На дне блокады и войны | страница 72
А. Беляев
Изможденные женщины вагона меня мыли, кормили, стирали белье. Жизнь возвращалась медленно. Но еще медленнее тянулся поезд, оставляя за собой могильные холмики блокадников, не сумевших вернуться назад — в жизнь.
Киров — Молотов — Свердловск. Нас сортируют по другим поездам, вагонам. Соседняя семья сплошь из женщин и детей зовет ехать на Южный Урал, но я упорно цепляюсь за Алма-Ату.
В новом вагоне, идущем в Сибирь, несколько семей с детьми. Резко выделяется семья на моей полке. Эти из-под Тулы. Глава — здоровый большой мужик — «куркуль». Под стать ему жена — толстая неповоротливая «кабаниха». С ними дети — взрослые, полувзрослые. Придя в вагон последним, куркуль сразу попытался «навести порядок» и устроиться отдельно на уже занятой нижней полке. Это ему не удалось, и он с остервенением стал забрасывать ко мне на верх сидора и окованные железом чемоданы. Увидел меня. Это вызвало у него раздражение:
— А ну, пшел отсюда!
А мне идти некуда. Я забился в угол и жду.
— Вишь, городской нашелся. Городские — они все воры. Тронется поезд — выброшу тебя вместе с чемоданами!
Все пути эвакопоездов— это сплошные базары, базарчики и барахолки, где все обменивается и все продается. К железным дорогам стекаются с окружающих деревень, приезжают издалека все, кому чего-нибудь не хватает. Война по-своему распределила людей по социальной лестнице. Общественное богатство перераспределялось, создавая новые, дотоле неизвестные классы имущих и обездоленных.
Остановка состава «на кормление» где-то за Тюменью. Обычно на кормлении поезд стоит часа 3–4, а то и больше. В это же время проводится и медосмотр. Кого-то «снимают с поезда» под плачь и причитания родственников, либо весь состав отправляют «на прожаривание».

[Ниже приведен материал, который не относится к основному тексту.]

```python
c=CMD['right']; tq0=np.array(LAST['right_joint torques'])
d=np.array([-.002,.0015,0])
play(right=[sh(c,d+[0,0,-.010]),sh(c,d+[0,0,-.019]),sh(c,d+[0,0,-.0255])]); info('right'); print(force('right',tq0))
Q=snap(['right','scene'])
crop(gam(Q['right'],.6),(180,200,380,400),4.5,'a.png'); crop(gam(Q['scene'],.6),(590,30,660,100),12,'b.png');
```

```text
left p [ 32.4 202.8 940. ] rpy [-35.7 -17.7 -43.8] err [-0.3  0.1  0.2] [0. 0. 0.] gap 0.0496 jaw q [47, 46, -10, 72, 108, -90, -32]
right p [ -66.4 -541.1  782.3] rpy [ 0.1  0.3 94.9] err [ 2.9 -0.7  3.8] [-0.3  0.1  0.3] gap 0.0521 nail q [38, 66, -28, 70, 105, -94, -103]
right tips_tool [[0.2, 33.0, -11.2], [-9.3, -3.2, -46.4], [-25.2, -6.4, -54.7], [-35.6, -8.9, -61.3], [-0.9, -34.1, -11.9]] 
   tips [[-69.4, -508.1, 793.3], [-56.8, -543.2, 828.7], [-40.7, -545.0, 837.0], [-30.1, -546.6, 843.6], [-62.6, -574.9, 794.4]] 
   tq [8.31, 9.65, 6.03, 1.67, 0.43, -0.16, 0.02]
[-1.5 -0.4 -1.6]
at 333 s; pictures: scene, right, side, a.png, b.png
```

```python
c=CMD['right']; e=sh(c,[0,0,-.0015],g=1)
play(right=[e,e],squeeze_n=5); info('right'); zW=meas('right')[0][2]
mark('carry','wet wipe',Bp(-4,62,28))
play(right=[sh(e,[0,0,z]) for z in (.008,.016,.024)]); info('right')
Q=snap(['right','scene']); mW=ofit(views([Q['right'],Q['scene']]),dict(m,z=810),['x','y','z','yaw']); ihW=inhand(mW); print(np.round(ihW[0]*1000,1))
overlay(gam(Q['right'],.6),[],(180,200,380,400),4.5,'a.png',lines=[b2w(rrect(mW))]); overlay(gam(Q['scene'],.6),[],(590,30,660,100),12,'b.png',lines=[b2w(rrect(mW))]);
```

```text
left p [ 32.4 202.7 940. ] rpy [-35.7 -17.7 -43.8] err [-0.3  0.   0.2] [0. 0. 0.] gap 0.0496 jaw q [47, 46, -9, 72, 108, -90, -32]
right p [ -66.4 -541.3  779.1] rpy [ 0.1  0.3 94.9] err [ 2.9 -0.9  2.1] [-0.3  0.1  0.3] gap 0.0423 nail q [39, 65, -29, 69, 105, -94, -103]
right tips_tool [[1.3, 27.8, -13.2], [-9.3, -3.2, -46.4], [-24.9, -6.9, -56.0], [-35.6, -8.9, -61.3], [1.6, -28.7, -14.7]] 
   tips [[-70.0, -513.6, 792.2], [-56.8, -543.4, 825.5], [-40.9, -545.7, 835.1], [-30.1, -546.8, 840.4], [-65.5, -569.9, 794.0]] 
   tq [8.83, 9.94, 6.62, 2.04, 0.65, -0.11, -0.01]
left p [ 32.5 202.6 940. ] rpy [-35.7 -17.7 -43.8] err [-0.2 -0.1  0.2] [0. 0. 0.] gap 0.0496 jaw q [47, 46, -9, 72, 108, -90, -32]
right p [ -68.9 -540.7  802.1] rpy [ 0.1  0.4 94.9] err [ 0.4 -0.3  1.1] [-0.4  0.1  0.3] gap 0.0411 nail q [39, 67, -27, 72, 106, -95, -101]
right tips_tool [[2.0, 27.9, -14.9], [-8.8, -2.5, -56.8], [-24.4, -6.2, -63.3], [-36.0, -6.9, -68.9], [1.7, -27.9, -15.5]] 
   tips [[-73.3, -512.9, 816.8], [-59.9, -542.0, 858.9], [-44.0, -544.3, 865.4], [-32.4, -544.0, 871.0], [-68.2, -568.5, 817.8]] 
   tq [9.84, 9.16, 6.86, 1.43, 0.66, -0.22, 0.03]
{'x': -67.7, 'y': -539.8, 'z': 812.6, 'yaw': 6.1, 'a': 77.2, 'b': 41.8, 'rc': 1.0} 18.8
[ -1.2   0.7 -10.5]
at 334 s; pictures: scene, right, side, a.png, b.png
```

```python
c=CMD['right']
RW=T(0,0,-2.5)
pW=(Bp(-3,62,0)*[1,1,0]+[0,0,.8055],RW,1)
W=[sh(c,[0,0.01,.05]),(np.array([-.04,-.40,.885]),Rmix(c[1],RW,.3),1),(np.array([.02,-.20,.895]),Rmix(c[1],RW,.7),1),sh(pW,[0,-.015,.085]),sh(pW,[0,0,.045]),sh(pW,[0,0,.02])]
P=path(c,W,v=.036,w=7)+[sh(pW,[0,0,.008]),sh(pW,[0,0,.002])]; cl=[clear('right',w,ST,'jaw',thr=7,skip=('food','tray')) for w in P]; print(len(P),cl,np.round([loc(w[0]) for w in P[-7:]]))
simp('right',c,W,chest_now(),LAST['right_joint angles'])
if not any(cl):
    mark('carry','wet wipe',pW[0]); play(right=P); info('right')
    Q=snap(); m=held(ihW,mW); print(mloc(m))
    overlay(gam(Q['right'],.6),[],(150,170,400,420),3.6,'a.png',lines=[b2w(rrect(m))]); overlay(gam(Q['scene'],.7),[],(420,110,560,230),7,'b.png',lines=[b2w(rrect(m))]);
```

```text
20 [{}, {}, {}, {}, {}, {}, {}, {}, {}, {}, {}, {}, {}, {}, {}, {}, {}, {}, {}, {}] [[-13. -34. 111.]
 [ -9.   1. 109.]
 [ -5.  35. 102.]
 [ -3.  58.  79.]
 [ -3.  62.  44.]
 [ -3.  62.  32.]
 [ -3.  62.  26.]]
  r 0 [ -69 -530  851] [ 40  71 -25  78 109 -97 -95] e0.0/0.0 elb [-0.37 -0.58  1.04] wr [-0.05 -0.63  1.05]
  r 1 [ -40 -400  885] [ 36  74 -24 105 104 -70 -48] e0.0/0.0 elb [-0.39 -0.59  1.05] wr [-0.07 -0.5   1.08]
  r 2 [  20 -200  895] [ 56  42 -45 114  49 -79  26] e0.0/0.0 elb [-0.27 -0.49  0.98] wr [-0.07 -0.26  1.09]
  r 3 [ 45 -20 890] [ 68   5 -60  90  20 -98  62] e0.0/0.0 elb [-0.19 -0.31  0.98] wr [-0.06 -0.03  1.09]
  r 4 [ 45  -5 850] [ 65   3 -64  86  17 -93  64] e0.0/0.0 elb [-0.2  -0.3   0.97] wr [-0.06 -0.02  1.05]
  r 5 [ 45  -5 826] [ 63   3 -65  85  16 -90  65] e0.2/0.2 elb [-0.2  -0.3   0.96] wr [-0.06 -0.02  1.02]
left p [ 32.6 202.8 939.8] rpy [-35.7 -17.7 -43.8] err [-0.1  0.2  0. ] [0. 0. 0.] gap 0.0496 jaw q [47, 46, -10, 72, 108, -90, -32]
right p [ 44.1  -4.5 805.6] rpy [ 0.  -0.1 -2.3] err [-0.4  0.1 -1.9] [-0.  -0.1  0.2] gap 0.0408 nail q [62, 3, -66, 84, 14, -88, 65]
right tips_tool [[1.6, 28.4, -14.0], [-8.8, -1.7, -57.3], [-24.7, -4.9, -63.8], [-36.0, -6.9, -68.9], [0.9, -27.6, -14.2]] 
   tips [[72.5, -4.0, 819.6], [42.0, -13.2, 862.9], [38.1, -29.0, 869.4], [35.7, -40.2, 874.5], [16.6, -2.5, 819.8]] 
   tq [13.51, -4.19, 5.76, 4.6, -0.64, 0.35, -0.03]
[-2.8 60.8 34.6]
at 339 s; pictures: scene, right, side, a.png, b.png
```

Впереди еда. Я мечтаю: хорошо бы был пшенный суп. Он густой. Иногда дают суп на мясном бульоне, вдруг мне попадется кусочек мяса! Тело уже постепенно оттаивает, наливается соками. Жизнь кажется беззаботной и прекрасной. И как всегда… вдруг! Около пищеблока, обычно тихого и сосредоточенного, бушует толпа. Крики, ругань, мат, люди куда-то лезут. Тревога залезает и в меня, мобилизует силы. Еще не понимая всего, я втискиваюсь в толпу. Оказывается, еды мало, кормить будут только ленинградцев и детей, остальных на следующей станции. Я высоко, как знамя, подымаю свое эвакоудостоверение и пытаюсь пробиться через толпу. Меня не пускают, потом кто-то сильно бьет в бок. Упасть некуда.